Ahora que queremos cambiar esta dinámica, simplificamos el tema reduciéndolo a condenar a aquellos que utilizan el coche como causantes del desastre urbano, y no nos damos cuenta que el problema es más bien un problema de modelo urbanístico de asentamiento y de ordenación de los usos del territorio. El problema de la hipermovilidad no sólo es un problema de uso compulsivo del coche. No. Es más bien un problema del estilo de vida en el que hemos querido invertir. Ese estilo de vida que ha desarticulado las ciudades, los pueblos y los barrios. Ese estilo de vida que ha hecho deseable lo lejano y ha ido relativizando las distancias. Ese estilo de vida que ha ayudado a deslocalizar las actividades laborales, educativas y de ocio y ha creado atractivos centros distantes especializados.

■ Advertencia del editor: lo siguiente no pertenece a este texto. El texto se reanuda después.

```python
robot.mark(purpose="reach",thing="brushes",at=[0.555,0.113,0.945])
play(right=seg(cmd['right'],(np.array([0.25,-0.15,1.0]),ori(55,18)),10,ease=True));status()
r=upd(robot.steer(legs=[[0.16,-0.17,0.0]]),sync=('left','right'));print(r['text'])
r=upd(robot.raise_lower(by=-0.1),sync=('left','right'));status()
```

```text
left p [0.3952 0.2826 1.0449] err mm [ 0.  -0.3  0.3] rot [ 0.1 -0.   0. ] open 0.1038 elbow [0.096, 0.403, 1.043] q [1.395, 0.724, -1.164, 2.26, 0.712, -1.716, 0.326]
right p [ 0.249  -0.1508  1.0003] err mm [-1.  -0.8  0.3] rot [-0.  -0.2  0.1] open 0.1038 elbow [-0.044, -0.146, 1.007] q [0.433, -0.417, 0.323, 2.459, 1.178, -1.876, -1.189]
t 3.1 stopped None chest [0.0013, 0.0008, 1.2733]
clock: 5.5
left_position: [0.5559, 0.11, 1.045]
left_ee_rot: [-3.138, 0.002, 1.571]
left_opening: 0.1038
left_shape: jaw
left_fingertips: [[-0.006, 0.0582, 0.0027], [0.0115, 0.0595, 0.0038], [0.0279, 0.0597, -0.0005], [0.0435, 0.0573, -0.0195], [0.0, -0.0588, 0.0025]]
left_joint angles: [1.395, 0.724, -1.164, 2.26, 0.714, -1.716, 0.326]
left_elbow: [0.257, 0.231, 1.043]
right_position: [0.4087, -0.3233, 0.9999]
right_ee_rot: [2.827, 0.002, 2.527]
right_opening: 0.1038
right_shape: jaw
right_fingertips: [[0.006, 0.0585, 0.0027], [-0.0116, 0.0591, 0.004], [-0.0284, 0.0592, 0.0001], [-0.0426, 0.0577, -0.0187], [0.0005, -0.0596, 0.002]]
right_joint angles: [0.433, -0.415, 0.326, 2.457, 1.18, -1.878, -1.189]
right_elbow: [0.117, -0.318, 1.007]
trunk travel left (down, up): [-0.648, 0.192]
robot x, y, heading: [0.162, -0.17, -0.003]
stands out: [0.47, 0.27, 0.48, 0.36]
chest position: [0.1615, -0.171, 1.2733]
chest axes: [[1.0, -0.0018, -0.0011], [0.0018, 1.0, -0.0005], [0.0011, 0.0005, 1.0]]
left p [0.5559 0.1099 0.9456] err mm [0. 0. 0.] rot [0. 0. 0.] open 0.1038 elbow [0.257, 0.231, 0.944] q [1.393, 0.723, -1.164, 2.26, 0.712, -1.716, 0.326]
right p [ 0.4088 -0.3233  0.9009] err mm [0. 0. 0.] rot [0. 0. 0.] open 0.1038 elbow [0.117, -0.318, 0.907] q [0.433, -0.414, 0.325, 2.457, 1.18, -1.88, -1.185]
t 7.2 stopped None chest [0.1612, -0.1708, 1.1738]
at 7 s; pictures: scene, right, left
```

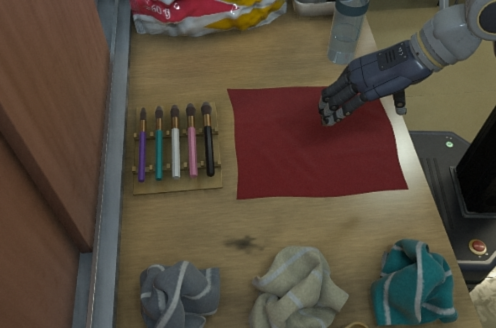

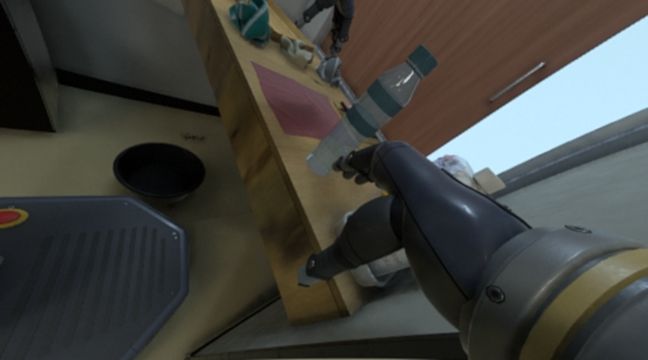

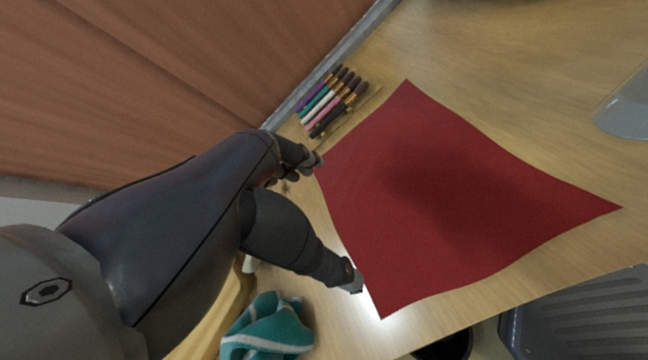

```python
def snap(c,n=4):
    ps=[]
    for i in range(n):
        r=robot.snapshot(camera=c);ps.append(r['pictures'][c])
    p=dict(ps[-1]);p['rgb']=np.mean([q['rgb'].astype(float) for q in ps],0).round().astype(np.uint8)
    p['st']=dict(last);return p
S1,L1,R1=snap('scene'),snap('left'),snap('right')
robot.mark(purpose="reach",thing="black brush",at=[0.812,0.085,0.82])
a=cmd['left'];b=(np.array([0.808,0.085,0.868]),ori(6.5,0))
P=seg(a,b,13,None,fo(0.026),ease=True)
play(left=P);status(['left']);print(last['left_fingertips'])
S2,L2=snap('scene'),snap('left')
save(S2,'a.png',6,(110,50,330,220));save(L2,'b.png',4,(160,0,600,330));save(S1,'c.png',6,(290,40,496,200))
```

Así pues, el coche nunca puede ser el enemigo, ni siquiera lo es el conductor, que muchas veces, la mayoría, es víctima de sus circunstancias, que responden a unos intereses que no ha creado él. Dicho esto, no podemos criminalizar el uso del coche si no cuestionamos antes el modelo urbano que hemos consentido en desarrollar y no empezamos a poner las medidas para proponer otro tipo de ciudad, otro tipo de vida. Y esto no se hace en 4 años, y me temo que tampoco en 14.